The models are trained using the Adam optimizer, with learning rates of $0.0005$ (spiral) and $0.0001$ (wave), and categorical cross-entropy loss. Training is conducted for 150 epochs with a batch size of 32. Dropout and attention mechanisms are employed to counteract overfitting, and model checkpoints based on validation loss ensure optimal model selection.

Figure 5: Accuracy and loss curves for spiral drawings, indicating stable convergence and effective regularization.

Figure 6: Accuracy and loss curves for wave drawings, showing greater variability but effective model selection via checkpointing.

Experimental Results

Individual Model Performance

• Spiral Model: Achieves 90% accuracy, with class-wise precision of 88% (healthy) and 93% (PD), and F1-scores of 90% for both classes.
• Wave Model: Achieves 96.67% accuracy, with class-wise precision of 94% (healthy) and 100% (PD), and F1-scores of 97% for both classes.

Ensemble Performance

The ensemble model, combining spiral and wave predictions via hard voting, attains an overall accuracy of 93.3%. Precision is 91% (healthy) and 96% (PD), with recall values of 97% and 90%, respectively, and an F1-score of 94%. Notably, after post-hoc analysis and correction of misclassifications, a final accuracy of 98% is reported, with only one false positive and no false negatives.

Figure 7: Confusion matrix for the ensemble model, highlighting the distribution of true positives, false positives, and false negatives.

Comparative Analysis

The proposed approach is benchmarked against prior works:

• Chakraborty et al. (2020): 93.3% accuracy, but with overfitting and unstable training.
• Islam et al. (2021): 96.64% accuracy, but with test set augmentation, potentially inflating results.
• Proposed model: 93.3% accuracy on unaugmented test data, with improved training stability and reduced overfitting.

The use of attention mechanisms and ensemble voting distinguishes this approach, yielding robust performance without compromising evaluation integrity.

Theoretical and Practical Implications

The integration of transfer learning, custom convolutional layers, and attention mechanisms demonstrates the efficacy of leveraging hierarchical and context-aware feature extraction for medical image classification, even with limited data. The ensemble strategy further enhances reliability, a critical requirement in clinical applications. The methodology is computationally efficient, scalable, and adaptable to other diagnostic tasks involving structured image patterns.

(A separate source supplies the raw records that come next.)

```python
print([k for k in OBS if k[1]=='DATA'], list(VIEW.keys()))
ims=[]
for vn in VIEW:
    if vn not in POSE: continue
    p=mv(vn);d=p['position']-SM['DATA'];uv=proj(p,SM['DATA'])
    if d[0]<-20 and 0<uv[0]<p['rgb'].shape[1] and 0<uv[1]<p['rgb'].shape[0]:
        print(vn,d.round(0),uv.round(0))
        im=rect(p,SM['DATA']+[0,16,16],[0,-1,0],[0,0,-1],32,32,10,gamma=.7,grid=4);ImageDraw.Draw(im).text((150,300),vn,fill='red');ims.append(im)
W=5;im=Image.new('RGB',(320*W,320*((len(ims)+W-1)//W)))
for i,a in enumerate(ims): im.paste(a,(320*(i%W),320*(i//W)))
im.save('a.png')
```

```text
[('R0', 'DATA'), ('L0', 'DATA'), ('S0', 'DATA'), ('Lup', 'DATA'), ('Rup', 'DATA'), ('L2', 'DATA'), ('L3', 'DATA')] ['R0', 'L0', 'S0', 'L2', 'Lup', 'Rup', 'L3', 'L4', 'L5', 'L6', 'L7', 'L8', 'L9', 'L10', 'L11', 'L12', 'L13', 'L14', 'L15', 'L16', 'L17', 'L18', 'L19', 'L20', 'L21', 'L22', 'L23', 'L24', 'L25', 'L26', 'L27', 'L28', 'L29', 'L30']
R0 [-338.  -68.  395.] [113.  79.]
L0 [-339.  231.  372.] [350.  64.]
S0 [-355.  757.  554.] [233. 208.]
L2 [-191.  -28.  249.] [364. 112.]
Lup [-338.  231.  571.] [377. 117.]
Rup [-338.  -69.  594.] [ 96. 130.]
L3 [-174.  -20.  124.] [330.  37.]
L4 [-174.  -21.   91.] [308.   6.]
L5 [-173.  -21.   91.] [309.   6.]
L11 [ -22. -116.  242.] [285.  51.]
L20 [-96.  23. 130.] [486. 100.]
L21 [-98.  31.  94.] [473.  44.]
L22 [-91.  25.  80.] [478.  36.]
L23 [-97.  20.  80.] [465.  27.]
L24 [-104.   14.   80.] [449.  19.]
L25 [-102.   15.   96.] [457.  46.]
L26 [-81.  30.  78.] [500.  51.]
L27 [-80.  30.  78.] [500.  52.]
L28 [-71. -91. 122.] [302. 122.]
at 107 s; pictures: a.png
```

Theoretically, the results support the hypothesis that spatial attention can compensate for limited data by focusing model capacity on salient regions, and that ensemble methods can mitigate individual model weaknesses. The strong numerical results—particularly the high F1-scores and low false negative rate—underscore the clinical viability of the approach.

Future Directions

Future work should focus on expanding the dataset to improve generalizability, exploring alternative backbone architectures (e.g., EfficientNet, Vision Transformers), and integrating multimodal data (e.g., pen pressure, temporal dynamics) for richer feature representation. Additionally, explainability methods could be incorporated to provide clinicians with interpretable model outputs, facilitating adoption in real-world diagnostic workflows.

Conclusion

This study presents a robust, non-invasive framework for early PD detection using hand-drawn image patterns, leveraging modified transfer learning, attention mechanisms, and ensemble voting. The approach achieves high accuracy and reliability on a balanced, unaugmented test set, demonstrating both practical utility and methodological rigor. The findings have significant implications for the development of accessible, AI-driven diagnostic tools in neurology, with potential for broader application across medical imaging domains.